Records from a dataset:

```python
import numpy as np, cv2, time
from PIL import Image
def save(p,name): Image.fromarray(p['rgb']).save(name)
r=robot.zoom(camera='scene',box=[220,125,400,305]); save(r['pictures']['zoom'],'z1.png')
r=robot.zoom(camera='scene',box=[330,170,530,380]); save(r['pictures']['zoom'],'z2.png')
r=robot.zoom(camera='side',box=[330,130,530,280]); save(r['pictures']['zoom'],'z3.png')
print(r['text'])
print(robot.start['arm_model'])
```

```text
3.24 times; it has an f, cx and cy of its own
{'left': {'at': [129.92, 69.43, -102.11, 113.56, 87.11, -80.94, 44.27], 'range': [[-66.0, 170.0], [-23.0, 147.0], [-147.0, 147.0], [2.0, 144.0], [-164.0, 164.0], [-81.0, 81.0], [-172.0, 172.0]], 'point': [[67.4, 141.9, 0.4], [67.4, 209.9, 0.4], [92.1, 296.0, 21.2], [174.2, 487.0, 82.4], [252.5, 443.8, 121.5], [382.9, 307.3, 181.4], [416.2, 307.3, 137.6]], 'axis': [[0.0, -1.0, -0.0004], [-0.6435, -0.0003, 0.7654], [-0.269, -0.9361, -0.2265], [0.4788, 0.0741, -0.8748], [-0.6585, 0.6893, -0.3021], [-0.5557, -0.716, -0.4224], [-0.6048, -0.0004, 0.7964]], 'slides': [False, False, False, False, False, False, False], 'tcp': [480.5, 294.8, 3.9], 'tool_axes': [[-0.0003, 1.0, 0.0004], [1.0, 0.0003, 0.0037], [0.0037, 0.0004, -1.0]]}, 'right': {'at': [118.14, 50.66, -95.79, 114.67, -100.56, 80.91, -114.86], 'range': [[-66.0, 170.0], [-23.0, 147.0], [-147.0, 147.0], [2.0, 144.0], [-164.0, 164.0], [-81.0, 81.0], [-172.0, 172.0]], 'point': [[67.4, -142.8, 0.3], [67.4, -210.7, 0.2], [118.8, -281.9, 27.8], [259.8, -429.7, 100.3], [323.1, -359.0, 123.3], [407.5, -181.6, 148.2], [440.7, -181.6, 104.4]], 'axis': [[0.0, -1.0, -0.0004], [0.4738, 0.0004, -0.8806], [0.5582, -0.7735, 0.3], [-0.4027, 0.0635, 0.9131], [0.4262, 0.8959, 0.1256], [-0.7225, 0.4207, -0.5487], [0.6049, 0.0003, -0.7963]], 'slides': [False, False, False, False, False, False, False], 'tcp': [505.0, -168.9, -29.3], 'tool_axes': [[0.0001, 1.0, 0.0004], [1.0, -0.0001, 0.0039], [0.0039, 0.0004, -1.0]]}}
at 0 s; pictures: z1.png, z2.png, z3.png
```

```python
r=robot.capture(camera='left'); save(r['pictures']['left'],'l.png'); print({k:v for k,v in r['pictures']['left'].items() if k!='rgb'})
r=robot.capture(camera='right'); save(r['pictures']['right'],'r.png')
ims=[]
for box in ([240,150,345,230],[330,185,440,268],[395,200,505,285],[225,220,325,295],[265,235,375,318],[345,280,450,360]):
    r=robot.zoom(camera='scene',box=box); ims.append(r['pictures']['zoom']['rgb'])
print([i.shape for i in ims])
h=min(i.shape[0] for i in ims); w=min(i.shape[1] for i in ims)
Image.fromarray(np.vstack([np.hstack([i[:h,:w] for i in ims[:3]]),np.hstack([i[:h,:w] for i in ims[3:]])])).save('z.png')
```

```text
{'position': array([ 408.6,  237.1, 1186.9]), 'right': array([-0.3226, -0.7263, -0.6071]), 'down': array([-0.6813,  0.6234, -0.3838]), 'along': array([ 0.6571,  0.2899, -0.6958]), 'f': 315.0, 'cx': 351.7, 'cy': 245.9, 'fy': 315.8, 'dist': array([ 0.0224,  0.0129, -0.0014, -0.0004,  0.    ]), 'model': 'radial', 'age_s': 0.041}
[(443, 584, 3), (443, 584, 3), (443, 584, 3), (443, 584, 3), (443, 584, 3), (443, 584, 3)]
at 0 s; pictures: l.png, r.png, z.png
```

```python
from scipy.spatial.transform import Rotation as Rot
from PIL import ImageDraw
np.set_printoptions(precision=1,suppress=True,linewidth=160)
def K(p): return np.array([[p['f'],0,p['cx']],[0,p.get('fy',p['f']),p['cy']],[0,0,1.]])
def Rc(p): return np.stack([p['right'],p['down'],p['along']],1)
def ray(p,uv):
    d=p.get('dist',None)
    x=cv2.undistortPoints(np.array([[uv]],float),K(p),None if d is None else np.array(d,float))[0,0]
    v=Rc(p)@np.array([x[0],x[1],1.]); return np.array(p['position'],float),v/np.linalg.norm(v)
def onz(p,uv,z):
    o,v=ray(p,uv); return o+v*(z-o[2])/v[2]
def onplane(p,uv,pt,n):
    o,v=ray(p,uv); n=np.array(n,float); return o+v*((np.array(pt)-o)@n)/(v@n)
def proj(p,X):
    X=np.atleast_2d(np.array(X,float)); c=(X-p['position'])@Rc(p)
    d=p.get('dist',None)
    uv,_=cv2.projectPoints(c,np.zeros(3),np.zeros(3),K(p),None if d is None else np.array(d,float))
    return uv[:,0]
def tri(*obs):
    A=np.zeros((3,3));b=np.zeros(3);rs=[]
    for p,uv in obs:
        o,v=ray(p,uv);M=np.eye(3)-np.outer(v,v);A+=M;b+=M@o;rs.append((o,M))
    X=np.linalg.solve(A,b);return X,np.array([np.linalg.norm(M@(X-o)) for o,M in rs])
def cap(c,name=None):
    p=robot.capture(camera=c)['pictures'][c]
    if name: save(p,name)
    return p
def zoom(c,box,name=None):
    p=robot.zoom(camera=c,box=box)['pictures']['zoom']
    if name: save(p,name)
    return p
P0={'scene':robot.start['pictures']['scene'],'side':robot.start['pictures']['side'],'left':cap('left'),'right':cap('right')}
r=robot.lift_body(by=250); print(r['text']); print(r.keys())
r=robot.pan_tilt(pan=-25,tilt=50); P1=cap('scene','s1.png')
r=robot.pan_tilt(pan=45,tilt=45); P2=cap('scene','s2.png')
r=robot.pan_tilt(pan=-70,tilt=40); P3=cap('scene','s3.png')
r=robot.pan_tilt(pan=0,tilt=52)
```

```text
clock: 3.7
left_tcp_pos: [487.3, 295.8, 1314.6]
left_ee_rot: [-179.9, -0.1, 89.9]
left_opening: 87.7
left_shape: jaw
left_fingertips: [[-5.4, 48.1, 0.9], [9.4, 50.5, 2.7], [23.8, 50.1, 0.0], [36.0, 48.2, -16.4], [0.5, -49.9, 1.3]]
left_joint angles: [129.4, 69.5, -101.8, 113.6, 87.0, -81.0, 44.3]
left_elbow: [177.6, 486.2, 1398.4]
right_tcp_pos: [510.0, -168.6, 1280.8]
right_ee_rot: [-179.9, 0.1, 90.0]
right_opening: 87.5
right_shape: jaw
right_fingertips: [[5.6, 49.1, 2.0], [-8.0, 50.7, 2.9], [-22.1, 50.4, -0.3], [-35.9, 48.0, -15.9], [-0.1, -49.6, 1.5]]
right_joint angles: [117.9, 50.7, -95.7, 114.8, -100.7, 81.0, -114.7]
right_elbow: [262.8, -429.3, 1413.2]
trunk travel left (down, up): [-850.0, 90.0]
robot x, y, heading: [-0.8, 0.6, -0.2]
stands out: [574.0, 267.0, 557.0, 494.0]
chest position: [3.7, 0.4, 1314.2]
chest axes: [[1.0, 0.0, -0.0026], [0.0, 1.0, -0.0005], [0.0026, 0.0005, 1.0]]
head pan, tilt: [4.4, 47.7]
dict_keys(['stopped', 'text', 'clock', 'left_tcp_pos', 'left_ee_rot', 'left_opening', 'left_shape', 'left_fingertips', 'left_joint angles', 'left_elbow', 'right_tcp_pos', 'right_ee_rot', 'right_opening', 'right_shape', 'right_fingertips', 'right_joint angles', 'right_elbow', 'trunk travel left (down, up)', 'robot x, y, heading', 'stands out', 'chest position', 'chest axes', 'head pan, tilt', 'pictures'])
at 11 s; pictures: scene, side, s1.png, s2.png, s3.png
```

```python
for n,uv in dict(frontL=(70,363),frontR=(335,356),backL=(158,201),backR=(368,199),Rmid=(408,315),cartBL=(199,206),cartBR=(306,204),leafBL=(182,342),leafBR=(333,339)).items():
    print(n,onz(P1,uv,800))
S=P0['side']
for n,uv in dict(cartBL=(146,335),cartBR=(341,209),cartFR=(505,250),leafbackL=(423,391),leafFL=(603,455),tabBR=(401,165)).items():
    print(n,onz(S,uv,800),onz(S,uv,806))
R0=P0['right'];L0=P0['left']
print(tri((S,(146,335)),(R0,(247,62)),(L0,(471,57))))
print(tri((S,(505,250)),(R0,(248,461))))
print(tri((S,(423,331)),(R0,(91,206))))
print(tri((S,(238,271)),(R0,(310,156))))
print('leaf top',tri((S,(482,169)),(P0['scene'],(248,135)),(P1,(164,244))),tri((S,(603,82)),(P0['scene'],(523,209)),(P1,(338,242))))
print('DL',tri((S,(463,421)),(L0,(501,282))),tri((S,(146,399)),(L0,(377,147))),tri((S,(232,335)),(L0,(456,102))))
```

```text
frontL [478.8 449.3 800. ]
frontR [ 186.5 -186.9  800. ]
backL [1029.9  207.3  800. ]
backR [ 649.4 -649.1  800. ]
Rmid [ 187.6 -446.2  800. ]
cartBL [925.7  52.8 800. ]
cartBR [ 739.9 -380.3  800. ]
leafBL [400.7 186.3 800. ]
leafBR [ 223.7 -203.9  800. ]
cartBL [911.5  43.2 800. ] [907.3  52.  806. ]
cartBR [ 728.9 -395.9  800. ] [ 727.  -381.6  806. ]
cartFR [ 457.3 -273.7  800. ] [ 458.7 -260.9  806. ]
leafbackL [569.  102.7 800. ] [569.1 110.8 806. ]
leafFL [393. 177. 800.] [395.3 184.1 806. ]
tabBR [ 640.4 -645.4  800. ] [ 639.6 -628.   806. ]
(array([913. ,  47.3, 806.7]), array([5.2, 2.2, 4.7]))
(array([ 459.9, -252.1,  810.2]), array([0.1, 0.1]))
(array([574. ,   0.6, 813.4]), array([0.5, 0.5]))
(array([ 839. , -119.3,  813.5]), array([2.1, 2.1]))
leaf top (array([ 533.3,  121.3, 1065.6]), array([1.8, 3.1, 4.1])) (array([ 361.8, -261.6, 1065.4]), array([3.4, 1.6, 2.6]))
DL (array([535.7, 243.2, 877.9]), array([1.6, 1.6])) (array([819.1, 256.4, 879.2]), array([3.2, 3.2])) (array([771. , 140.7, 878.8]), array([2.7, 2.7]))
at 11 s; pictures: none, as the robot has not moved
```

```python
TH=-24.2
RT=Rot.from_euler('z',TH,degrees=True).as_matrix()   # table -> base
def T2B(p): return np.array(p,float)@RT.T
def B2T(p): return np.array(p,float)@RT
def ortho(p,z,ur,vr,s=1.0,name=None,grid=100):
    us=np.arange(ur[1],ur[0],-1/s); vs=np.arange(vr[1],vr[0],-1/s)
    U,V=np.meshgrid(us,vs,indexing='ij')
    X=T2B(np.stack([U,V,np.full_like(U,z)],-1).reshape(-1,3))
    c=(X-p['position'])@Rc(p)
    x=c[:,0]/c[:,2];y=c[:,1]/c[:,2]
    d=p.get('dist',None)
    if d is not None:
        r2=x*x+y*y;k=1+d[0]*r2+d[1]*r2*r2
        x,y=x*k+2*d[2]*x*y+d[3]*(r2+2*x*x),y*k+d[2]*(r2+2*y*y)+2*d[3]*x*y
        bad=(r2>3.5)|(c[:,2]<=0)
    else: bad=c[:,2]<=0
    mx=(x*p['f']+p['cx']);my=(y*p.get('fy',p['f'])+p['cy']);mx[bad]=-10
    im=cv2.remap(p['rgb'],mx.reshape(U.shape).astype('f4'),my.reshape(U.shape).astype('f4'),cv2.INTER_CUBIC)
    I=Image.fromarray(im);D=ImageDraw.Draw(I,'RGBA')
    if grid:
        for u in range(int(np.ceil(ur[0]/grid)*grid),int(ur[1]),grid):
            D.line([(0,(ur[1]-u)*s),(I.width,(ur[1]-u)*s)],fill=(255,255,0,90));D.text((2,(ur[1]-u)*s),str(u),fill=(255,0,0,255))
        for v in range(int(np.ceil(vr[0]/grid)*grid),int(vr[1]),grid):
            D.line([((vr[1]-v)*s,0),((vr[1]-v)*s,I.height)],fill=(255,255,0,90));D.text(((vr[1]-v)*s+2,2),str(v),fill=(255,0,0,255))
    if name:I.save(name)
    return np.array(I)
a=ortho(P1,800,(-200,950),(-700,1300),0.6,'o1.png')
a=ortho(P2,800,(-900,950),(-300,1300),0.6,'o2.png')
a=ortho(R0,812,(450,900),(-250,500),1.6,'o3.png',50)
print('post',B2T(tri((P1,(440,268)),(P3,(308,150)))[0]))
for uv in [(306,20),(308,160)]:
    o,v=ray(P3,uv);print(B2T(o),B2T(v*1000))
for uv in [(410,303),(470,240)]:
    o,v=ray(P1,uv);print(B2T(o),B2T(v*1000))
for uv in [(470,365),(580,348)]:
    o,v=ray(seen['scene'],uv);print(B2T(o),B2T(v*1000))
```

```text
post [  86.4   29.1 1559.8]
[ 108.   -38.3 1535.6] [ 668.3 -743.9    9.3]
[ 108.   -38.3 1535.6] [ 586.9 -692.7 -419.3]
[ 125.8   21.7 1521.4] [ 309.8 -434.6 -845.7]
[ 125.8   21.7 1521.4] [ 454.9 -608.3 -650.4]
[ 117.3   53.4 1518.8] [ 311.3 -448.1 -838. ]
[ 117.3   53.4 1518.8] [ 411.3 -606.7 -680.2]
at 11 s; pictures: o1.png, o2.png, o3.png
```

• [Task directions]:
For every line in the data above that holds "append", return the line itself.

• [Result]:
    r=robot.zoom(camera='scene',box=box); ims.append(r['pictures']['zoom']['rgb'])
        o,v=ray(p,uv);M=np.eye(3)-np.outer(v,v);A+=M;b+=M@o;rs.append((o,M))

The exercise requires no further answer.